Era addirittura l’aprile del 2011 quando si annunciava che sarebbe arrivato un seguito di “Dark Was The Night”, la prima delle compilation-monstre organizzata dai fratelli Dessner per la Red Hot, Onlus impegnata nella lotta all’Aids attraverso, appunto, la collaborazione coi musicisti (e nata per aiutare la comunità artistica newyorkese agli inizi degli anni 90). Cinque anni o più per produrre 59 tracce, sei ore di musica, uno sforzo che appare immane, ma forse non così stupefacente, dati i mezzi odierni.

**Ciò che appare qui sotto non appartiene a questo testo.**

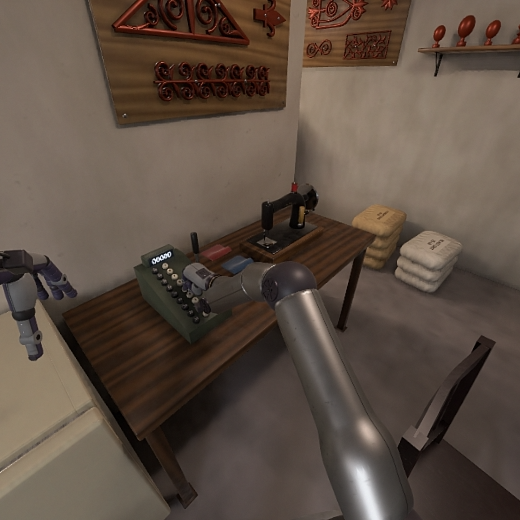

Insomma, è scontato che si tratti di un’operazione lodevole (etc. etc.), grandiosa per la quantità di nomi coinvolti e per la semplice mole di questo lavoro, sicuramente difficile da affrontare e da giudicare. Intanto, dopo che “Dark Was The Night” era stata una compilation quasi tutta composta di brani inediti, perché i Grateful Dead? Una band forse non sulla cresta dell’onda presso il pubblico più giovane, forse legata a un periodo più di altre, insomma la band “muffosa” per eccellenza.
Eppure i National sono cresciuti coi Dead, e si capisce bene come si tratti di una band beniamina dei musicisti, se non del pubblico. “Facevamo jam di ore su ‘Eyes Of The World’”, racconta Aaron Dessner dei tempi col fratello Bryce e con il batterista Brian Devendorf. E nella raccolta c’è sicuramente passione, ma l’effetto estenuante dell’avvicendamento di trenta-quaranta band (nonostante diverse tracce, intelligentemente, siano suonate dalla house band, composta principalmente dagli stessi National, con il featuring del caso) emerge prepotentemente dopo pochissime tracce.

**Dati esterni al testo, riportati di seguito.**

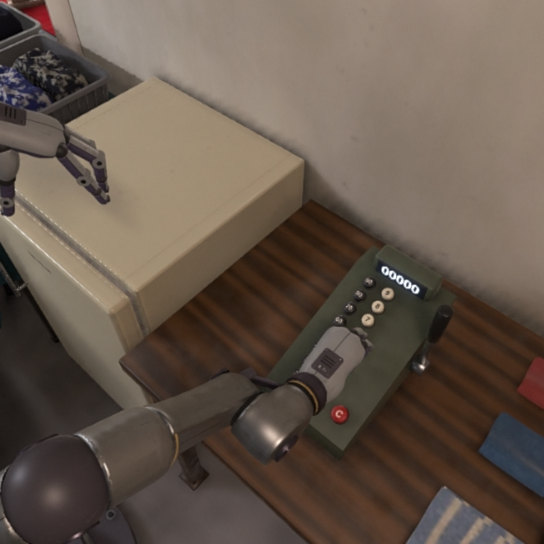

La bontà dell’iniziativa non nasconde la smania un po’ bulimica di far salire il maggior numero di persone possibile su questo carrozzone, una sorta di grande happening midstream – ma francamente è difficile giudicare positivamente un lavoro artistico in cui “l’importante è partecipare”.

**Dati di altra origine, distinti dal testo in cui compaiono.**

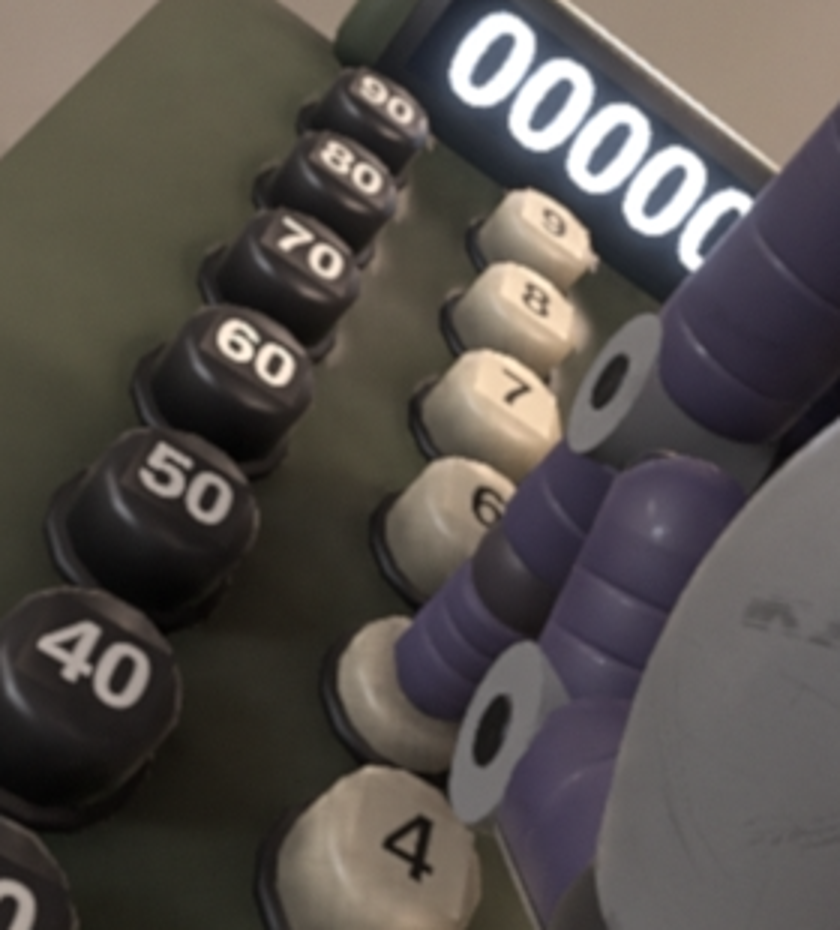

Soprattutto in queste versioni in studio, come spesso accade nelle cover, tira un’aria di “compitino”, sarà per il rispetto per l’antenato mitico, sarà perché (versione cattiva) molti ci hanno investito il “giusto”, oppure anche perché molti dei nomi coinvolti coltivano ormai più un mestiere artistico che una passione. Per capirsi meglio, ecco qualche esempio di pezzi vagamente sopra la sufficienza: il funk di “Shakedown Street”, riproposto in maniera smargiassa dagli Unknown Mortal Orchestra, anche se senza grande inventiva; il bell’arrangiamento chamber-folk dei Luluc di “Till The Morning Comes”.
Forse l’unico modo per tirar fuori una qualche continuità, un qualche spirito unificante da questo pot-pourri di artisti sarebbe stato un grande evento live (molto anni 90), una sorta di National & Friends – cosa che fra l’altro avverrà, anche se ovviamente in formato minore, al prossimo festival Eaux Claires (quello organizzato da Justin Vernon).
Sarebbe stato decisamente meglio registrare quella performance, in retrospettiva: più sintesi, più continuità formale e più coinvolgimento dell'ascoltatore nel progetto.